Di zaman ketika harga manusia ditentukan dari harga outfit dan level kafe tempat nongkrong, istilah "kaya" dan "miskin" mengalami dekonstruksi brutal. Dunia memberi tepuk tangan kepada mereka yang bersinar terang di atas panggung sosial media, meski sebenarnya sedang terbakar dari dalam. Di sisi lain, mereka yang hidup dalam kesederhanaan, disebut kalah, padahal justru berhasil selamat dari jeratan ilusi yang dibungkus kemewahan.
Hari ini, ada begitu banyak orang dengan saldo yang gendut tapi jiwanya kurus. Rumah besar tapi hampa, isi lemari penuh tapi kepala kosong. Mereka tampak menang dari sudut pandang dunia, tapi kalah dalam pertandingan melawan diri sendiri. Semua yang dimiliki hanyalah alat pamer, bukan alat pemenuh. Semua dibeli, tak satu pun benar-benar dinikmati.
Banyak Harta, Tapi Jiwa Seret
Ada yang memiliki segalanya, namun tetap terjaga tiap malam. Bukan karena kopi, tapi karena cemas. Gelar panjang, jabatan mentereng, properti di mana-mana, tapi masih merasa ada yang kurang. Kekayaan menjadi semacam perlombaan tanpa garis akhir.

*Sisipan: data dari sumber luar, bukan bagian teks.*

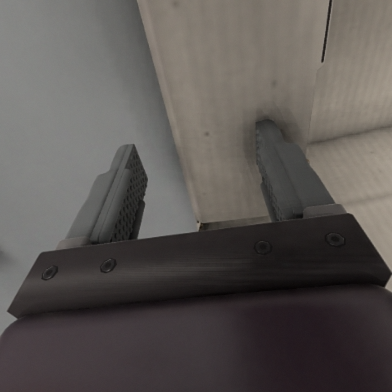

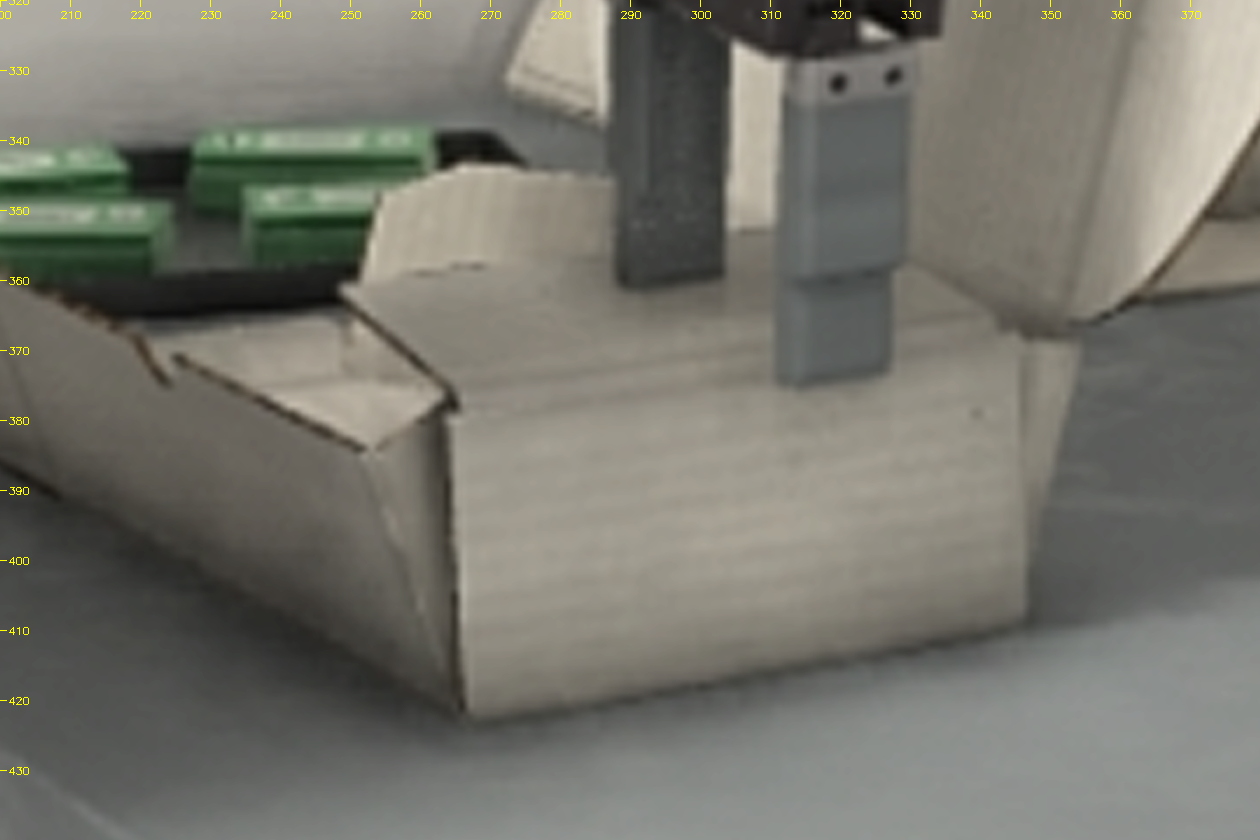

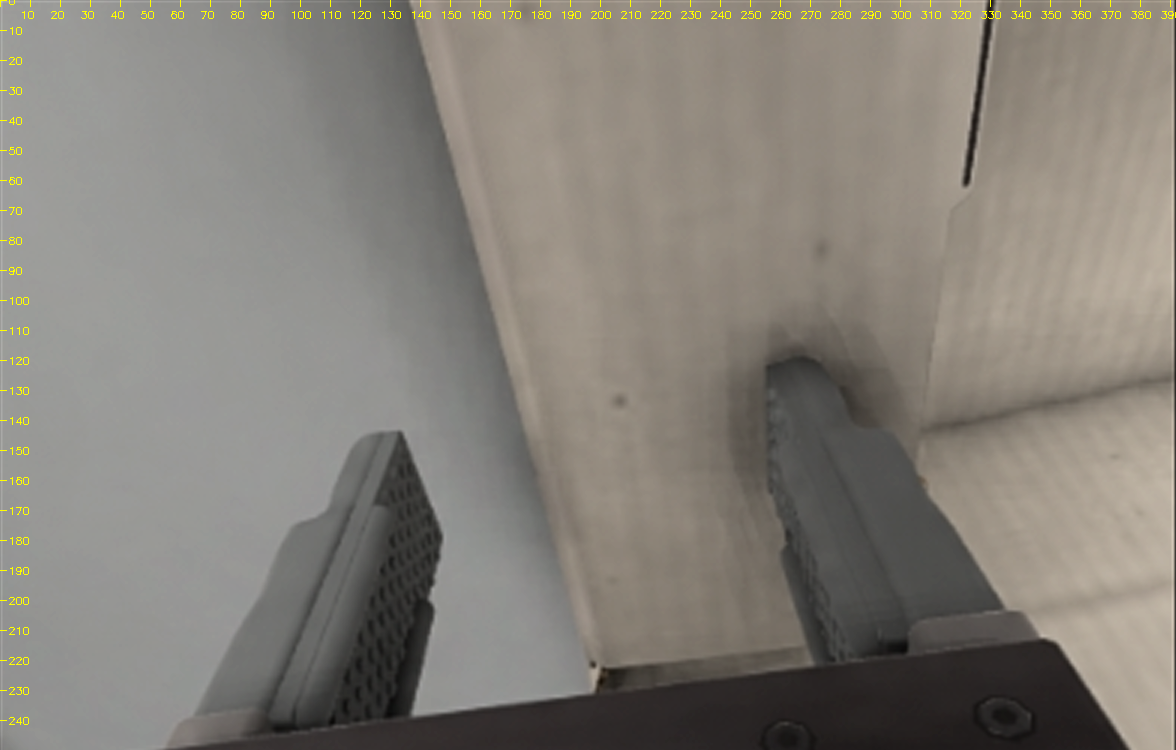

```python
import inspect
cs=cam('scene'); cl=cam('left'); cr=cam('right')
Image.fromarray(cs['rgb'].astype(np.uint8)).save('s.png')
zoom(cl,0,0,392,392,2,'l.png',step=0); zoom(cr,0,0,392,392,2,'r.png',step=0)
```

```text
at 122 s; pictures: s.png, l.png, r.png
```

Baru membeli satu barang mewah, sudah muncul iklan barang lain. Baru meraih satu pencapaian, sudah iri dengan pencapaian orang lain.
Tak ada ruang untuk diam, apalagi syukur. Yang ada hanya ketakutan kehilangan posisi, reputasi, dan validasi. Kebahagiaan bergantung pada likes, dan harga diri tergadai pada komentar netizen. Ini bukan kaya. Ini jebakan kemiskinan dalam bungkus eksklusif.
Sedikit Harta, Tapi Tawa Berlimpah
Di sisi lain, ada yang hidup dari upah harian, namun tak pernah lupa tertawa. Tak pernah bepergian jauh, tapi hatinya tak pernah tersesat. Tak punya ponsel mahal, tapi komunikasinya hangat dan jujur. Tak punya kendaraan pribadi, tapi relasinya sampai ke mana-mana, karena keikhlasan lebih jauh jangkauannya dibanding mesin bermerek.
Hidup dalam keterbatasan justru melahirkan kemampuan menyiasati, menemukan nilai dari hal kecil, dan mencintai apa yang ada, bukan meratapi yang tidak bisa dimiliki. Tak punya banyak, tapi merasa cukup. Dan dari rasa cukup itulah lahir kebahagiaan yang tak tergantung musim diskon atau promo kartu kredit.
Dunia Salah Skor
Selama ini, sistem nilai global telah salah mengukur siapa yang benar-benar menang. Kekayaan dikaitkan dengan seberapa banyak aset bisa dikumpulkan, bukan seberapa dalam makna bisa dihidupi. Miskin dikaitkan dengan penghasilan, bukan dengan kualitas hidup.
Dunia mengangkat mereka yang tampil gemerlap, padahal mungkin retak di dalam. Dan mengabaikan mereka yang tampak sederhana, padahal damai luar biasa.
Sekolah mengajarkan cara menjadi sukses secara ekonomi, tapi lupa mengajarkan cara menjadi manusia yang utuh. Masyarakat memuja pencapaian individu, tapi lupa pentingnya hubungan dan kejujuran. Akhirnya, yang lahir adalah generasi dengan CV mengagumkan tapi hidup penuh tekanan. Generasi dengan rumah-rumah besar tapi makan malam diisi kesepian dan notifikasi tanpa arti.